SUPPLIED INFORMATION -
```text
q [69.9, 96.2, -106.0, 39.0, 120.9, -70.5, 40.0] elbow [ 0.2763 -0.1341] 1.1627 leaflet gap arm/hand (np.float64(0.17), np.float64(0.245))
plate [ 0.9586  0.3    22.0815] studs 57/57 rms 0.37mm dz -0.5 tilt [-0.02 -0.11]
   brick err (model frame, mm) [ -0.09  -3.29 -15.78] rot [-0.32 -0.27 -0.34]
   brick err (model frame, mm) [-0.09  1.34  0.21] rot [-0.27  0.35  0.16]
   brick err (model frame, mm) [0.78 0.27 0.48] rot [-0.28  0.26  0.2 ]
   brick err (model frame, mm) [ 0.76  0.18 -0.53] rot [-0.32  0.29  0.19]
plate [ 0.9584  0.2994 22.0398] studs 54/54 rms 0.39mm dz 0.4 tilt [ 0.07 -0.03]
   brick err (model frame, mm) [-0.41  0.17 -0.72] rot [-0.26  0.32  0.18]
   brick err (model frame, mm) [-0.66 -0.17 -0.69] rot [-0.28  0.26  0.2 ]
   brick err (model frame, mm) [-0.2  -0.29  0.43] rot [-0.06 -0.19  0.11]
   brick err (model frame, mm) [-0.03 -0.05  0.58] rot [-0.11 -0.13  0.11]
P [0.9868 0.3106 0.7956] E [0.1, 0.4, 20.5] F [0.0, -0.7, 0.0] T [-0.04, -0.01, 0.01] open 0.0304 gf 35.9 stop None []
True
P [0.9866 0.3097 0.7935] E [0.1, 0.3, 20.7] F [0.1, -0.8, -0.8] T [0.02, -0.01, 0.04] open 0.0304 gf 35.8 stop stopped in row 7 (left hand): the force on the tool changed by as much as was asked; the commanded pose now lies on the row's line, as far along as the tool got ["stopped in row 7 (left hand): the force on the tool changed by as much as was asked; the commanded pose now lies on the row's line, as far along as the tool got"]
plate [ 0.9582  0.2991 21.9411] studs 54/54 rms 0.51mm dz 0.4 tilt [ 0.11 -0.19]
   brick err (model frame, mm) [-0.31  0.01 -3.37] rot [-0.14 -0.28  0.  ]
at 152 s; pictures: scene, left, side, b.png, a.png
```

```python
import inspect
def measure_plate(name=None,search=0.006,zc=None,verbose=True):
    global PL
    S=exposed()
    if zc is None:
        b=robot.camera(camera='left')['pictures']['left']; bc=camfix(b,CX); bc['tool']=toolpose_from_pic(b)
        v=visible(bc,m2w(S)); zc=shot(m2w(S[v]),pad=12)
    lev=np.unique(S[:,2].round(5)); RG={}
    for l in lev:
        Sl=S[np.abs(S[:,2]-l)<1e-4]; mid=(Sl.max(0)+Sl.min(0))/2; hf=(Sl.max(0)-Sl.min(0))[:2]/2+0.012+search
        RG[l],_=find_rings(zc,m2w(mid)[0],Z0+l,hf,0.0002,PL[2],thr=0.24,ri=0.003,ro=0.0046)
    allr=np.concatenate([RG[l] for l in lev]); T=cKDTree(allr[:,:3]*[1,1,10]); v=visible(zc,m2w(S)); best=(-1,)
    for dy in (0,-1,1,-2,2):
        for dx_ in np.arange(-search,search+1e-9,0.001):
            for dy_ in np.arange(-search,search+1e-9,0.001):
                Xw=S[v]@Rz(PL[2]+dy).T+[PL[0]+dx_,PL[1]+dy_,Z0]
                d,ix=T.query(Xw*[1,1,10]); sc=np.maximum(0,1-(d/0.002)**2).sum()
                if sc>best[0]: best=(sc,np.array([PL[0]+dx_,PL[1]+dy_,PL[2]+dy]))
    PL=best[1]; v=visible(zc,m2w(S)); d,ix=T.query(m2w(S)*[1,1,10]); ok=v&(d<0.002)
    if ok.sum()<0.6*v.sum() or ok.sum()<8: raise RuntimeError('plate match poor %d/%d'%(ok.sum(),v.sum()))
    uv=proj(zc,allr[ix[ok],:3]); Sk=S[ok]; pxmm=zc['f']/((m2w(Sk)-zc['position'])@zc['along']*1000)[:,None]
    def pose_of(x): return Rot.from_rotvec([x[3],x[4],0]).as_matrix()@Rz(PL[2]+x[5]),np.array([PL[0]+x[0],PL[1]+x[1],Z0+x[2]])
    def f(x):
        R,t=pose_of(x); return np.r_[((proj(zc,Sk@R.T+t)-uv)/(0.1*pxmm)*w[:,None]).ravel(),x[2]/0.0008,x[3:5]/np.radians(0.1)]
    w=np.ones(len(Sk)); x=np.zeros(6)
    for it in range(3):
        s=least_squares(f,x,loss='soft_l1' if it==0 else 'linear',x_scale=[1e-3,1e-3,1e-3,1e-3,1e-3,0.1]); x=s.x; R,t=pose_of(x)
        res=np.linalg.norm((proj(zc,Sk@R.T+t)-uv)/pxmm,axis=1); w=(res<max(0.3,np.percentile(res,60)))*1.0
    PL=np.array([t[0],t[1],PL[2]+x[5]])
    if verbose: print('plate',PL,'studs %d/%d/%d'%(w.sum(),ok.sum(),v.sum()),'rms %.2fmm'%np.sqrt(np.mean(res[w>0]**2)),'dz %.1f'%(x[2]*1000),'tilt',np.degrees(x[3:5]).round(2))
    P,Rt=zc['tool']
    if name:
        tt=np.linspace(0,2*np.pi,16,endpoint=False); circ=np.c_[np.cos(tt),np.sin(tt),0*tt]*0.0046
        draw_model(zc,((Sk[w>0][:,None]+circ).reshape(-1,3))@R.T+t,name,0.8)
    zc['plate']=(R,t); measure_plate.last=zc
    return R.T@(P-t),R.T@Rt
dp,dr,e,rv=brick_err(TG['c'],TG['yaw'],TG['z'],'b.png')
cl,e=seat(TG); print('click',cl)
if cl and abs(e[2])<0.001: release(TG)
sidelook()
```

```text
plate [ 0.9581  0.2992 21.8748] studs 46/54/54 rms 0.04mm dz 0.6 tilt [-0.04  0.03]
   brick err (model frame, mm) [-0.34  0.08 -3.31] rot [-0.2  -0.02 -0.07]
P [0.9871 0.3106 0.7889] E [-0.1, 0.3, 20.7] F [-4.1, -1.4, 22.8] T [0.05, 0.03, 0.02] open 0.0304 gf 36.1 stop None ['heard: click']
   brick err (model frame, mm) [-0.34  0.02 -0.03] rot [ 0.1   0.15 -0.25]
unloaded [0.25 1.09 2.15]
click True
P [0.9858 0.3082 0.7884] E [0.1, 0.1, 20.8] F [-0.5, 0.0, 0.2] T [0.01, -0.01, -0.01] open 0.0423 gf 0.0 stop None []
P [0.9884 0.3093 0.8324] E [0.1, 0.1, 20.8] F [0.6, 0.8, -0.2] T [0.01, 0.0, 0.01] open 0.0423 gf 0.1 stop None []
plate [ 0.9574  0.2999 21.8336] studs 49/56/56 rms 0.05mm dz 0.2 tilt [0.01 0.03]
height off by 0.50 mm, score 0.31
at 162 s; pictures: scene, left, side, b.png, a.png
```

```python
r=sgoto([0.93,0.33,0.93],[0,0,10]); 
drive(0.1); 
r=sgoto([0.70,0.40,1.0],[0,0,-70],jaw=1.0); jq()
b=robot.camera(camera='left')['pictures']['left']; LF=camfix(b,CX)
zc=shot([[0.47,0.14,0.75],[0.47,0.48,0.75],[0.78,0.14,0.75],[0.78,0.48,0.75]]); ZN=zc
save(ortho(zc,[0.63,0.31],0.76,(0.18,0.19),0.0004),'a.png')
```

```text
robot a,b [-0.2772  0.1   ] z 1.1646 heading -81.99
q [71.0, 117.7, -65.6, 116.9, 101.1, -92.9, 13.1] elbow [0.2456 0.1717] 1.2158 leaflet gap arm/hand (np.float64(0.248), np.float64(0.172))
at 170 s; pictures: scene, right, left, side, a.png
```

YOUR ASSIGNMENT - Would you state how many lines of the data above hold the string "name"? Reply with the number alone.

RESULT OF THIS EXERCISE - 3